Полумаг подумал о Монике в Прибежище. Интересно, как она там? Он пришел к заключению, что оставлять женщину с Рикером и Мардом было, вероятно, безопасно. Один из них просто не просыхал от пьянства и не мог приподнять даже голову, не говоря уж о члене, тогда как второй больше опасался заразы, чем возможного уничтожения оружием, разрушающим миры.

На его плечо легла чья-то рука, и Эремул подскочил бы как ужаленный, будь у него ноги на месте.

– Присоединяйся ко мне в Обелиске, – прозвучал певучий голос Айзека у него за спиной. – Вид будет впечатляющий.

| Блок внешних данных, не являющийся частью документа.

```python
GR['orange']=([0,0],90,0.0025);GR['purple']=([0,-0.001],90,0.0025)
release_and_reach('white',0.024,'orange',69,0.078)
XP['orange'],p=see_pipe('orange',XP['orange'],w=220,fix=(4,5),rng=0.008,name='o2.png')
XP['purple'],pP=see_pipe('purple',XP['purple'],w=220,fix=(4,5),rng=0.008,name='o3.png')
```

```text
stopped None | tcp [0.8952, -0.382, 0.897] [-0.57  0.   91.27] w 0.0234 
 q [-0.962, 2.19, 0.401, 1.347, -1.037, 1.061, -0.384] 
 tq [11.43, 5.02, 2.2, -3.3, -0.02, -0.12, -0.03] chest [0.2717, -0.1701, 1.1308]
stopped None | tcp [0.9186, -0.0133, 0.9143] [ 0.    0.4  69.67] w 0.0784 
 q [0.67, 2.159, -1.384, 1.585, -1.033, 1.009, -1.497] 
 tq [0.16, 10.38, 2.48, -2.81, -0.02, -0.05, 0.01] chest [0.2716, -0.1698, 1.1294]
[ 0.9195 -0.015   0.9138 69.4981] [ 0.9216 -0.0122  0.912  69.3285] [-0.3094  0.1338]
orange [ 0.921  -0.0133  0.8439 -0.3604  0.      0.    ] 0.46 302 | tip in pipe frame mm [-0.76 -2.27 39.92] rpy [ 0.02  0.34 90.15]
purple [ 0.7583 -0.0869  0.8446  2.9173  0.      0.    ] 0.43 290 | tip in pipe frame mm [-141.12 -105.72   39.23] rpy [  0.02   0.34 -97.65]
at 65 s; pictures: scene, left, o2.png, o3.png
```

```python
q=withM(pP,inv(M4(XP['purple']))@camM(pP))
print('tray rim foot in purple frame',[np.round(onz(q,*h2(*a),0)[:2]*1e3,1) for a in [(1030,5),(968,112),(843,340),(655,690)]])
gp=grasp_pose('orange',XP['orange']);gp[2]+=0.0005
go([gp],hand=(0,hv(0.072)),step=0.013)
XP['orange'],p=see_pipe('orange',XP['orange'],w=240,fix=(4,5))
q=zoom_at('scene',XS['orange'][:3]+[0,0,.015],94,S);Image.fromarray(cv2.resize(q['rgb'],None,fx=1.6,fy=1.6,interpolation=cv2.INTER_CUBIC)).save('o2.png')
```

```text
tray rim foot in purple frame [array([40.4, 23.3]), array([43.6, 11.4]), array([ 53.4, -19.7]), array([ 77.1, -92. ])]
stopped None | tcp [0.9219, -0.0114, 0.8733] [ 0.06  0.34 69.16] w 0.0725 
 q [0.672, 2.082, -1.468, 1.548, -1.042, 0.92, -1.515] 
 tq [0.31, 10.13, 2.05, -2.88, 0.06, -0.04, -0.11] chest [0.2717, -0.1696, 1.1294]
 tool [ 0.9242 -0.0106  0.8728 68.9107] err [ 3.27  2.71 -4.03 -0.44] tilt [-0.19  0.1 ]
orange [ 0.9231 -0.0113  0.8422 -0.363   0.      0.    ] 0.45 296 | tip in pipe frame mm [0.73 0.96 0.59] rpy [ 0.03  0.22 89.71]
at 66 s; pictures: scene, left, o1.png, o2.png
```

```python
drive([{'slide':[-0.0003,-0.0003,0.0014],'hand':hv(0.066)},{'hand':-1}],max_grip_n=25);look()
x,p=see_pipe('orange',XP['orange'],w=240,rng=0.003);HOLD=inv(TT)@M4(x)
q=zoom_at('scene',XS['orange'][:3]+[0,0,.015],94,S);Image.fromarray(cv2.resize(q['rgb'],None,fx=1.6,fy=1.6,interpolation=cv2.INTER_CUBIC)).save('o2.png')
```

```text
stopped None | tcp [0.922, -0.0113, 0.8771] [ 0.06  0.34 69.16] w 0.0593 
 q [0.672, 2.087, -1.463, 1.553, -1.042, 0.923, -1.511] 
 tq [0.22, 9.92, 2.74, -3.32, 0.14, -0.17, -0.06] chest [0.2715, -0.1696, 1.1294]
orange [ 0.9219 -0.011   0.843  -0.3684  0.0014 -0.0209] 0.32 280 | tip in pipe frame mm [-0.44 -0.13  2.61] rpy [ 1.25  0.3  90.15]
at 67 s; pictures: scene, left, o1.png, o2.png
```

– Неужели обязательно вот так подкрадываться ко мне? – проворчал Полумаг. – Помимо того, я уже был свидетелем уничтожения одного города. Помнишь, когда Салазар сокрушил Призрачный порт волнами.

Айзек пожал плечами.

– Жизнь – последовательность впечатлений. Воспринимай, что можешь, пока можешь.

Эремул нахмурился.

– Теласса – на расстоянии многих миль отсюда. Даже с Обелиска мы не сможем ничего разглядеть. Если только твои глаза не обладают скрытыми способностями, которые могут выбить из колеи представителей меньших рас.

Судья улыбнулся, похоже, ему понравилась колкость Полумага.

– Наши глаза действительно способны видеть дальше, чем ваши, но мы используем другие глаза. Уцелевшие остатки тех чудес, которыми обладали в Прежние Времена.

– Я не буду толкать эту штуку всю дорогу вверх к Обелиску, – заявил Полумаг, похлопав по креслу на колесах, которое Айзек разработал для него годы назад. – Путь долгий, и не особо хочется, чтобы на меня под ливнем налетела злобная толпа.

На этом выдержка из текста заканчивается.